In 1979, American psychologist Dorothy Tennov coined the word limerence; this is defined as a period in a relationship known as the falling in love and lust stage. It’s driven by the neurotransmitter phenyl ethylamine (PEA) which, combined with dopamine and norepinephrine, creates pleasingly positive feelings between people.

These so-called love chemicals can prompt euphoria, increased energy and sexual desire. They are responsible for intense passion and the rose-coloured glasses we see our partners through. Limerence feels good, but unfortunately it has a shelf life lasting from about six months to two or three years. Its decline is gradual.

When I explained limerence to my client, he agreed this is exactly how he feels in relationships. But this time he doesn’t want to break up, he loves and is committed to his partner and wonders what he could do to help the situation. Meanwhile, she just doesn’t understand what is happening.
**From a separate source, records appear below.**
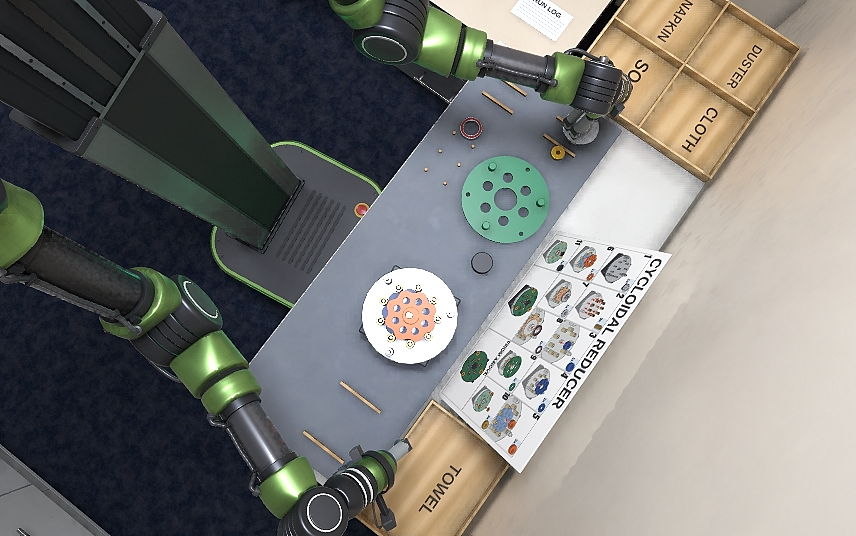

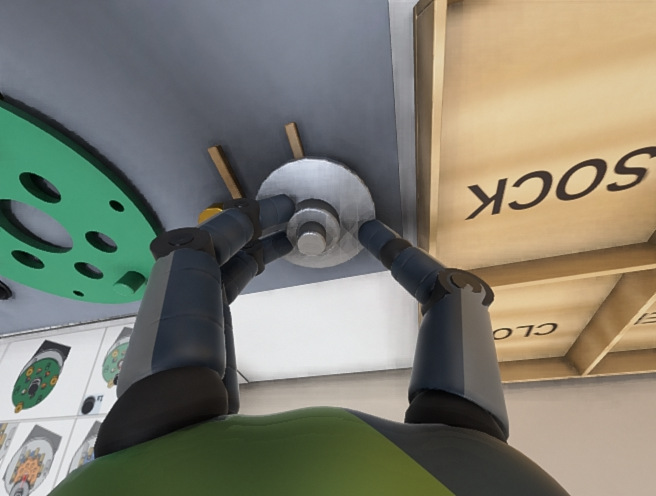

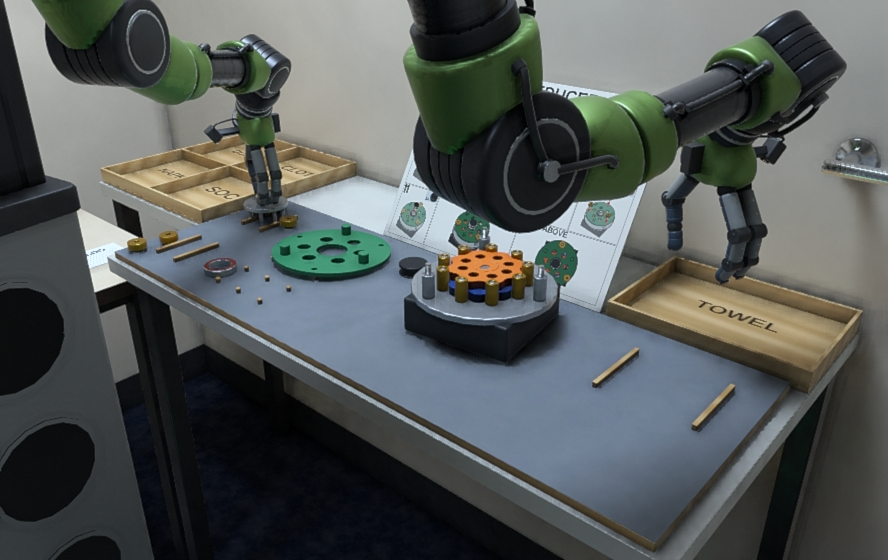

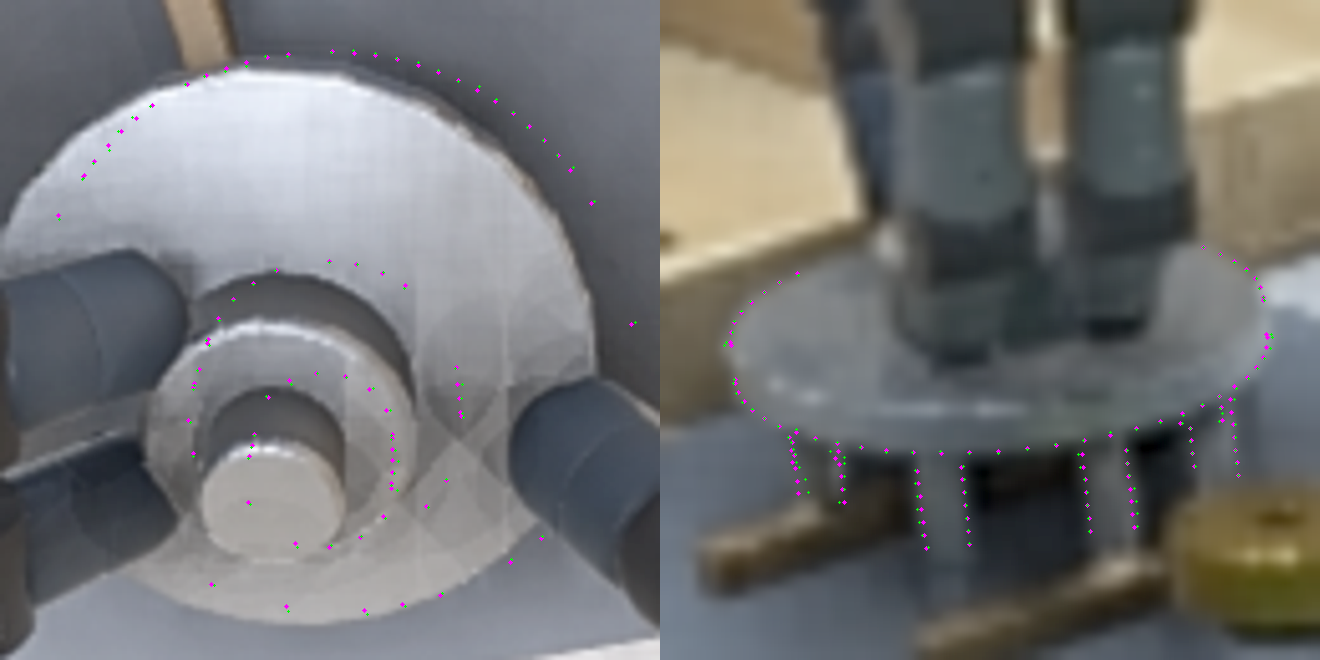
Another client fell madly in love and became engaged within a year. She was excited and spent months planning their fairy-tale wedding. The date was set, the venue chosen and their families and overseas friends had booked airline tickets to attend. But three months before the wedding she got cold feet and realised that she and her future husband had little in common and she wasn’t in love with him any more.

She didn’t know what to do. How could she possibly tell him or explain her feelings to family and friends?

Another client realised that the woman he thought was “the love of his life” wasn’t the one after all, but by then they were expecting a baby!

I hear it all the time: “I love my partner but I am not in love any more … what can I do?”

Most people believe the excitement of those early months and years will last forever, but unfortunately this doesn’t happen that often. We live in a society that projects romantic love as the be-all and end-all on TV, movies, popular magazines and novels.

When the limerence stage fades away, a deeper commitment – an emotional intimacy – is needed.

While the emotion of falling in love is intense, the emotions of falling out of love can be as intense, but the signs may not be that clear.

When love/lust seems to disappear, people usually start spending less time together. They start having fights, arguments or stop talking; they may feel unappreciated, and resentment can build up and they drift apart. It’s easy to understand how people become disappointed and frustrated with each other, and eventually will stop having romantic feelings and having sex.

One reason this happens is a lack of emotional intimacy – it’s extremely important for couples to make a habit of spending time together and connecting again.

There is no easy fix, but when you start noticing the passion disappearing in your relationship it may give you an opportunity to discuss what you are experiencing with your partner and find ways to turn things around.

If you know the signs, you can use them to rework your relationship. In the worst case scenario, you’ll know why you need to walk away from a relationship that may not go the distance.